El problema del Marès es que hay tanta obra que te puedes llegar a empalagar. La solución es visitarlo por partes, fragmentariamente, como cabría siempre explorar los museos. Entrar, por ejemplo, una tarde de verano y perderte en la selva frondosa de los objetos sin buscar nada en concreto, y con los ojos ávidos para retenerlo todo.

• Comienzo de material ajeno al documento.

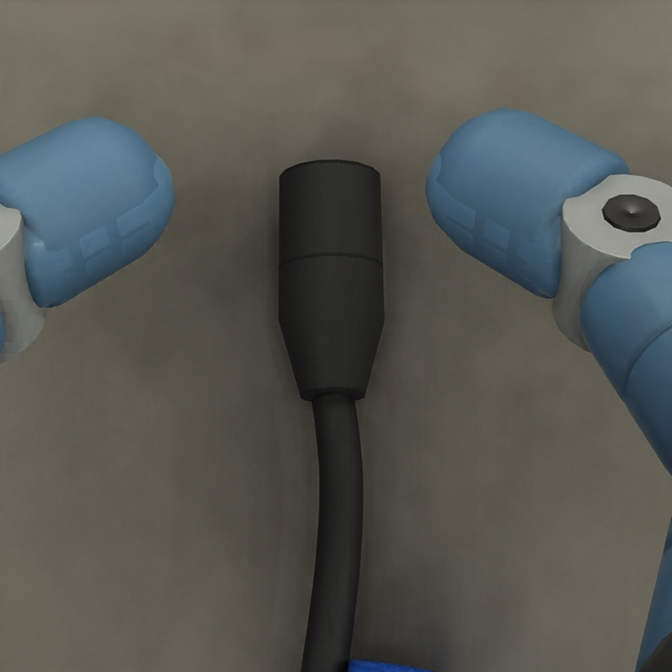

Al salir, te podría pasar lo que le sucedió al escritor argentino Julio Cortázar, y que cuenta en la entrevista recogida recientemente en The Paris Review (Acantilado, 2019, p.1522) cuando, en una visita a Barcelona, vagando por el laberinto del barrio gótico, se detuvo para escuchar a una chica que tocaba la guitarra. Un joven que le había reconocido se le acercó con un trozo de tarta en la mano y le ofreció. Cuando él se lo agradeció, le dijo que aquel trozo de pastel no era nada en comparación con los buenos momentos que había pasado leyéndolo. Estas letras de sincero reconocimiento al Museo Marès no son tampoco nada –mucho menos que un trozo de pastel– si pienso en todas las buenas horas pasadas junto a Marès recorriendo, sin brújula, su casa.
Artur Ramon
En la imagen: Mestre de Cabestany, La aparición de Jesús a sus discípulos en el mar, segundo tercio del siglo XII.. Museo Frederic Marès © Foto: Guillem F-H.